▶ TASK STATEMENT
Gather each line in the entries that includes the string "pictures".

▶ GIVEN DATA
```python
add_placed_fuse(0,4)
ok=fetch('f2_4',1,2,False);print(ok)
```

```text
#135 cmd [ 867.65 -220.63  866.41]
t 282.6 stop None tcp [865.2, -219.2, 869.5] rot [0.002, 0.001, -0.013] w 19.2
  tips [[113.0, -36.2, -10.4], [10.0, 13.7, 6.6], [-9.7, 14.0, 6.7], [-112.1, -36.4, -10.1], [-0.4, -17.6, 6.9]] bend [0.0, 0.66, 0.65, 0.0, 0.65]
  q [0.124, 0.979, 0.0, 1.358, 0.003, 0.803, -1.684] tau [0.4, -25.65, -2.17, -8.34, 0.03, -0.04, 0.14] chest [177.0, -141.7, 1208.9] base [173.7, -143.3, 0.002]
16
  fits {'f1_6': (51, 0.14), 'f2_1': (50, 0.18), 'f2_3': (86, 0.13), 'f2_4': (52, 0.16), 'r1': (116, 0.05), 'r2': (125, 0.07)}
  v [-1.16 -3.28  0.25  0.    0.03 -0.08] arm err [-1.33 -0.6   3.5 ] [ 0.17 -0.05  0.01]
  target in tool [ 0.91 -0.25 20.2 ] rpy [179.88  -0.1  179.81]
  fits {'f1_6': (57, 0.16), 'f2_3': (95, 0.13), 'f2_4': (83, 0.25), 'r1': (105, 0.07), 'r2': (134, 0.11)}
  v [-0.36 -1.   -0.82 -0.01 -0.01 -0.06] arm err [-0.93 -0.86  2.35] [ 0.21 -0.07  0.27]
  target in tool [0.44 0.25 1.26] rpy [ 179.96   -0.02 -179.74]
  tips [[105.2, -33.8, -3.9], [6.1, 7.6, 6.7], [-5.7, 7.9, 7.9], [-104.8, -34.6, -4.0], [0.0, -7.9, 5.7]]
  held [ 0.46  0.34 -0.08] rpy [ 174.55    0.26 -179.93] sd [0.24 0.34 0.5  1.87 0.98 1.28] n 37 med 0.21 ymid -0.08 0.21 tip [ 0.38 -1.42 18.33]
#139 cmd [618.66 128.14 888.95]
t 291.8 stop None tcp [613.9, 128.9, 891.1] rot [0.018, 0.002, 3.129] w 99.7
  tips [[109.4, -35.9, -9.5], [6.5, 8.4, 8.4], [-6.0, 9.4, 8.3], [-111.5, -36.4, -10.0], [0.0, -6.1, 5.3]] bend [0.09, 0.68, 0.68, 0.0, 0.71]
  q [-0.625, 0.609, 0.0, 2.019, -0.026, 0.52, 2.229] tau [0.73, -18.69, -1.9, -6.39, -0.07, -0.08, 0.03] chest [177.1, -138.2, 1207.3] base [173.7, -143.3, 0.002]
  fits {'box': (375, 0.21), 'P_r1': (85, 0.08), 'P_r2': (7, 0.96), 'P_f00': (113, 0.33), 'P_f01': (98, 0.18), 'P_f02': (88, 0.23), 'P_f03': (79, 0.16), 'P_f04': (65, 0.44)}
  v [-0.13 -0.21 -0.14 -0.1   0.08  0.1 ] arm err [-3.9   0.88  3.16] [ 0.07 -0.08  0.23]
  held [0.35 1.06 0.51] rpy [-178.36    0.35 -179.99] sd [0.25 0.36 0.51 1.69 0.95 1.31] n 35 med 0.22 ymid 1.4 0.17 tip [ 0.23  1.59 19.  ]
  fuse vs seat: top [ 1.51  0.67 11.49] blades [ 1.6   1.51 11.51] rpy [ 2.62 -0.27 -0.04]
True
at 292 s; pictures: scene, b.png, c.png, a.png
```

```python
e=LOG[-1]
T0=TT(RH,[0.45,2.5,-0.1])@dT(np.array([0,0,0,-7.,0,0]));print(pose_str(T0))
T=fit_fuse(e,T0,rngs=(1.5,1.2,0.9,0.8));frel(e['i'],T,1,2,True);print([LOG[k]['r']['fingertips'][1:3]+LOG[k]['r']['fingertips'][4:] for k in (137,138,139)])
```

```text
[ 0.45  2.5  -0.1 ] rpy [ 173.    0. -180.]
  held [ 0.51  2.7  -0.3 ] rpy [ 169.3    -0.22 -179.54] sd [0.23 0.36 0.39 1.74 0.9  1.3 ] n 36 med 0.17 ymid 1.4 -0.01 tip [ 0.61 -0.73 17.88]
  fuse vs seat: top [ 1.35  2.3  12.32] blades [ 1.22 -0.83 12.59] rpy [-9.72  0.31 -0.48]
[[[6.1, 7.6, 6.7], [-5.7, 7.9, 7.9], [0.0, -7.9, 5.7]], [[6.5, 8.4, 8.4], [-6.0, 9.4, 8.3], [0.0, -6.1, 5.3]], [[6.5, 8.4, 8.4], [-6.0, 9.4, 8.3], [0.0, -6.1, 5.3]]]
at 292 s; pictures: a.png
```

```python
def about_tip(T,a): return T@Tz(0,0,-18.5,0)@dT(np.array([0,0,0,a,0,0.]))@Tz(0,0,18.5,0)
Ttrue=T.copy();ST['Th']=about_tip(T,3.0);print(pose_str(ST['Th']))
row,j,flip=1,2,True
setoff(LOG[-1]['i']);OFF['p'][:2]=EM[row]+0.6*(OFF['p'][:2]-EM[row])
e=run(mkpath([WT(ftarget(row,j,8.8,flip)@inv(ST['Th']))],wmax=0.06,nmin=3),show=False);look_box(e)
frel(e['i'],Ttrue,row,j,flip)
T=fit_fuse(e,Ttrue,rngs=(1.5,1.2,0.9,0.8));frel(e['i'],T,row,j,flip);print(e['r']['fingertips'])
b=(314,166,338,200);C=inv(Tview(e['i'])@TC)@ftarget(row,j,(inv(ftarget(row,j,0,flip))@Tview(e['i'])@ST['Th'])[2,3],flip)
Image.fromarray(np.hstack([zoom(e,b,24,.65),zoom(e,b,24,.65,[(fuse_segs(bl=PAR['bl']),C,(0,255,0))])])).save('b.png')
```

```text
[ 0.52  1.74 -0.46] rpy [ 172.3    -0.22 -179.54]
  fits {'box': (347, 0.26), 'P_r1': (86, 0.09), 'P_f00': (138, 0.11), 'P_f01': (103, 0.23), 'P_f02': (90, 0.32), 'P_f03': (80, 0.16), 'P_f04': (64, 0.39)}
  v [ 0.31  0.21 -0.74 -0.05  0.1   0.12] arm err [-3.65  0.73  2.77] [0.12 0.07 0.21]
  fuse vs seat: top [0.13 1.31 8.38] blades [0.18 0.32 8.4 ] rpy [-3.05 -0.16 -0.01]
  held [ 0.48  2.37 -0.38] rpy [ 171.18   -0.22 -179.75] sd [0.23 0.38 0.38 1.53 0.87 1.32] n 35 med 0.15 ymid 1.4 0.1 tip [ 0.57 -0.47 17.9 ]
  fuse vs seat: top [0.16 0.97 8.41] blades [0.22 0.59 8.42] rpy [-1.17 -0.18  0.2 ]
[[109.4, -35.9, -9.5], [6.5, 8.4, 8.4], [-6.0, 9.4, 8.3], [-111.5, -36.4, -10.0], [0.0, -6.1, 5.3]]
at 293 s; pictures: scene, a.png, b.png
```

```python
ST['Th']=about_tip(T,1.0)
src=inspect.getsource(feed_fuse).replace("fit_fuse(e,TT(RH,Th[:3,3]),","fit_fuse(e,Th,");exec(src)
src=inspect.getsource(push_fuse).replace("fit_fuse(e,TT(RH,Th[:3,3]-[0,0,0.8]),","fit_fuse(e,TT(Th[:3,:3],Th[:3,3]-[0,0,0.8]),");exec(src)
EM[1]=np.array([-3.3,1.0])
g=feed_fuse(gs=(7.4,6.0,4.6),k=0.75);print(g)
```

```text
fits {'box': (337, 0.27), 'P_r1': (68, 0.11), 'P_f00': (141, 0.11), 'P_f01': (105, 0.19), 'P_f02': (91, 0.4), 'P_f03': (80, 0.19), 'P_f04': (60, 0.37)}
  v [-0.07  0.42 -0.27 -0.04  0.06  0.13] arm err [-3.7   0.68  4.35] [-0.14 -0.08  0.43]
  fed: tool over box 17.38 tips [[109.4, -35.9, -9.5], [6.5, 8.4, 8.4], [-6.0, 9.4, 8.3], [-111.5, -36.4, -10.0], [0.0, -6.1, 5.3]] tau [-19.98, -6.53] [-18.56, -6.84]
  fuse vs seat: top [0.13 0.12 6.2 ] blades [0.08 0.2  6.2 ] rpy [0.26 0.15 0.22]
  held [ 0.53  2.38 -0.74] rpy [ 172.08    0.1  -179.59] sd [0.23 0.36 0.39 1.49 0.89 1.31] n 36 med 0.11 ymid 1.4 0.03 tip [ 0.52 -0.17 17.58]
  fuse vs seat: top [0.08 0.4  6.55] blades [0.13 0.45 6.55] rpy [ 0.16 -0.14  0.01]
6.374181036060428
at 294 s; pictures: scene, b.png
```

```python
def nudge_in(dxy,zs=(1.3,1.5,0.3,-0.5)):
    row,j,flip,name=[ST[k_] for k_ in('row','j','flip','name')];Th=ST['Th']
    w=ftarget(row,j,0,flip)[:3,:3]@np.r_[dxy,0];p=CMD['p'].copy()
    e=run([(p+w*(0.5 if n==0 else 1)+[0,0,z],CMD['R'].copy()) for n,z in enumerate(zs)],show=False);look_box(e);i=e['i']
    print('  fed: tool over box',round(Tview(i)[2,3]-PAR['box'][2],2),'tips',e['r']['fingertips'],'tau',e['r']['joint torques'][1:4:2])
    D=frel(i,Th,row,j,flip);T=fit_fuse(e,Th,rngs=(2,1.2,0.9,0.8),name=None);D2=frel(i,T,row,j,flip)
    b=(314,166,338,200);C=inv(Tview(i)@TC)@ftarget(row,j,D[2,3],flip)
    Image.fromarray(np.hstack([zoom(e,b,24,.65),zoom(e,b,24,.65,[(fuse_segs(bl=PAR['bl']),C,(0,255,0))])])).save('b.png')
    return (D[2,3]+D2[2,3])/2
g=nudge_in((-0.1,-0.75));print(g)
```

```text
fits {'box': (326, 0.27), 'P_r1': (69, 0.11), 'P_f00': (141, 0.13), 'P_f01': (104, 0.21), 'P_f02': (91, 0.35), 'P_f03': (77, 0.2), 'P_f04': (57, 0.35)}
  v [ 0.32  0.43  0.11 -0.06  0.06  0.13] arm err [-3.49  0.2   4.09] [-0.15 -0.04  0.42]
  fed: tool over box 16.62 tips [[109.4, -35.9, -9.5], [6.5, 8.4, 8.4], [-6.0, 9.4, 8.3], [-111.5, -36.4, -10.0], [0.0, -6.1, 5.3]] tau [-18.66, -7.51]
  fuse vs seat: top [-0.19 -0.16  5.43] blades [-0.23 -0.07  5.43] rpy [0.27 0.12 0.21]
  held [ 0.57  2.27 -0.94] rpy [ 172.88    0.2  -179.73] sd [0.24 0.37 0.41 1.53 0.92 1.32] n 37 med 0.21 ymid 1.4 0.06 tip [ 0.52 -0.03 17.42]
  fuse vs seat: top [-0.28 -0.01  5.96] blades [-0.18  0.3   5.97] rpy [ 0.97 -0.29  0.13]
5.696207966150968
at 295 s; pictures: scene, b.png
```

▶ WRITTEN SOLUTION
at 292 s; pictures: scene, b.png, c.png, a.png
at 292 s; pictures: a.png
at 293 s; pictures: scene, a.png, b.png
at 294 s; pictures: scene, b.png
at 295 s; pictures: scene, b.png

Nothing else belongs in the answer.